Oben, aber noch im weiten Vorhof unterhalb der eigentlichen Burg, wartet ein weiterer Johannes von Nepomuk.

Die Skulptur ist sehr einfach, aber daß sie in der Mitte eines Brunnens steht, paßt gut, weil Nepomuk in der Vltava ertränkt wurde. Von seinem Platz vor einem abgeflachten Fels mit nach außen zeigendem halben Turm blickt er in Richtung der Burg, ohne sie je wirklich gut sehen zu können.

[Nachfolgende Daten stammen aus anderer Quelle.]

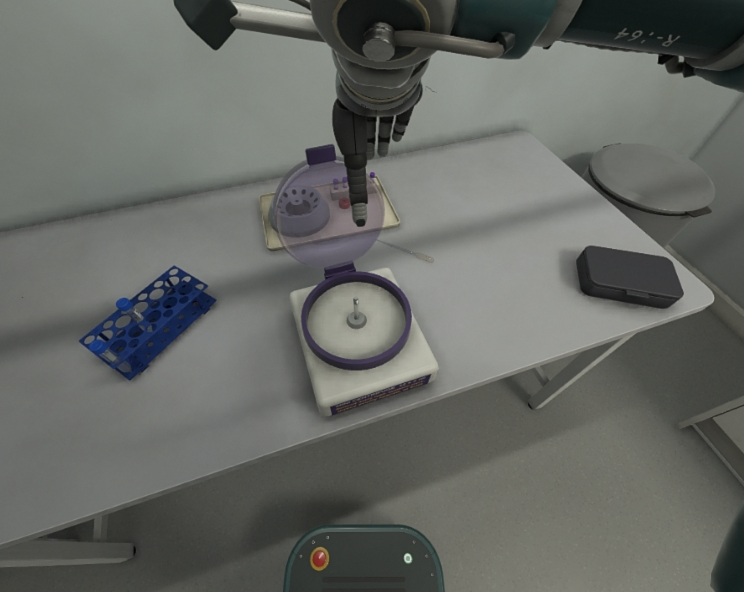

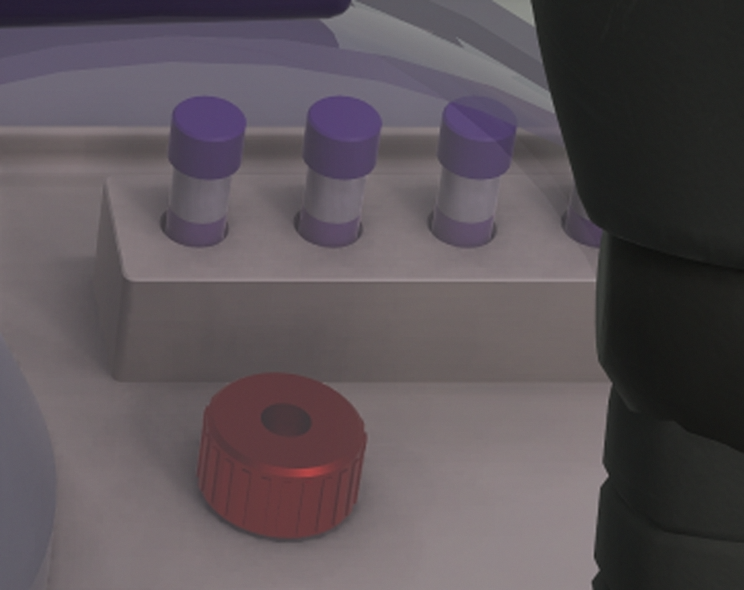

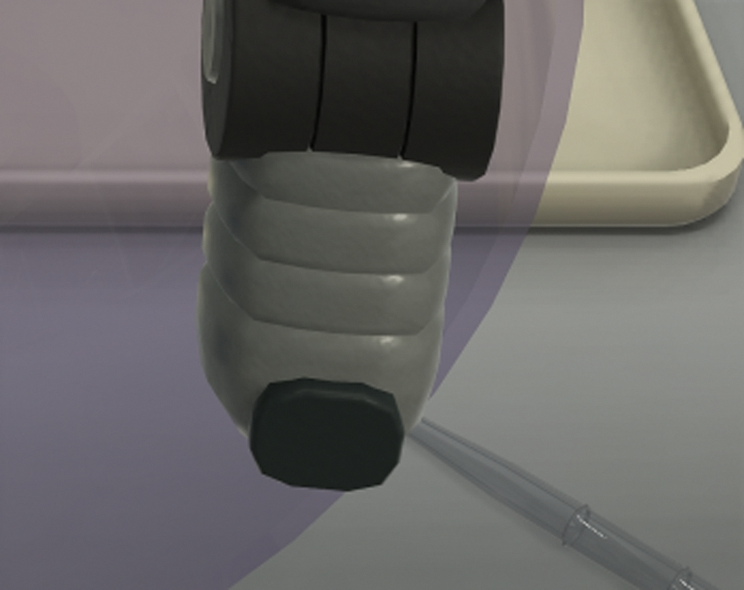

Für das, was unten das Holz verdeckt, ist der obere Johannes von Nepomuk aber nur eine kleine Entschädigung. Bestimmt, so denkt man, ist diese Skulptur viel besser und interessanter. Ist also auch die größte Qual des Nichtwissens gelindert, bleibt der Heilige in seiner Kiste doch ein trauriger Anblick. Daß auf das Holz schon das gelbe Symbol eines Wanderwegs gemalt wurde, spricht dafür, daß dieser Johannes von Nepomuk noch eine Weile so eingesperrt bleiben wird.